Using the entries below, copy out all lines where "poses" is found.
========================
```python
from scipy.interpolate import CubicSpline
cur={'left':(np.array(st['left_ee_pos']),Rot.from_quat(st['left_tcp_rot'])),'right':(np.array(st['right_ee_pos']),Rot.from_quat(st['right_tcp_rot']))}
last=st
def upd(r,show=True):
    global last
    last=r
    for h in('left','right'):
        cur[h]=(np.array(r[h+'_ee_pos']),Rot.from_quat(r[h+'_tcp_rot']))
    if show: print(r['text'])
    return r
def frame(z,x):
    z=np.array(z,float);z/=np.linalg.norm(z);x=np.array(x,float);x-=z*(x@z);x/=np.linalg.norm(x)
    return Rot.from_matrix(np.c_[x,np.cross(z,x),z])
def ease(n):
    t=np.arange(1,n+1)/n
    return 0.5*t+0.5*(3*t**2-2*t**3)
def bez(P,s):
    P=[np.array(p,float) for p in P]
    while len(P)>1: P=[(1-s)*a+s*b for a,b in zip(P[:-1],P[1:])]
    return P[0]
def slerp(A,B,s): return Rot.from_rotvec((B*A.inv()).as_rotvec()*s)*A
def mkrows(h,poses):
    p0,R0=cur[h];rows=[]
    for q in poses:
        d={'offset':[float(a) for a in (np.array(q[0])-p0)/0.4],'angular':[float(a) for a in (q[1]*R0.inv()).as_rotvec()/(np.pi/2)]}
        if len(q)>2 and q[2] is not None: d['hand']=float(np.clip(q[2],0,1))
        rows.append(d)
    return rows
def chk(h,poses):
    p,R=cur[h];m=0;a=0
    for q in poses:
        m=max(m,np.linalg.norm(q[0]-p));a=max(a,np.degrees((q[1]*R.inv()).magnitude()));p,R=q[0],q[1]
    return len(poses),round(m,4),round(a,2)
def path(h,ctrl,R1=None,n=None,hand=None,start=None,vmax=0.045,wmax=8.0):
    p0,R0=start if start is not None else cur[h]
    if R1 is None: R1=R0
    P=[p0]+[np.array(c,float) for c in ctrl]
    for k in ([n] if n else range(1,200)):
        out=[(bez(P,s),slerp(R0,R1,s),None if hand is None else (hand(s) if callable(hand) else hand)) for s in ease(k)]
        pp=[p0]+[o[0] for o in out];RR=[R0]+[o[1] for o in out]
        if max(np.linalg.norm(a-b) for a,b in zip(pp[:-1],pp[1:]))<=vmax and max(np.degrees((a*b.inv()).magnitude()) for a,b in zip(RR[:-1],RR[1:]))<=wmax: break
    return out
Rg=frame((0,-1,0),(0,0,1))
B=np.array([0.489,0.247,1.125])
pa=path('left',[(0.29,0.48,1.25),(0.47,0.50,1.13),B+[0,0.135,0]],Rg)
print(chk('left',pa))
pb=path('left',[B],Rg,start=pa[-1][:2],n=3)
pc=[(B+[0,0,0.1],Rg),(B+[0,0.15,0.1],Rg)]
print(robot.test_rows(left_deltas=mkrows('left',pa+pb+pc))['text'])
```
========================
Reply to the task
def mkrows(h,poses):
    for q in poses:
def chk(h,poses):
    for q in poses:
    return len(poses),round(m,4),round(a,2)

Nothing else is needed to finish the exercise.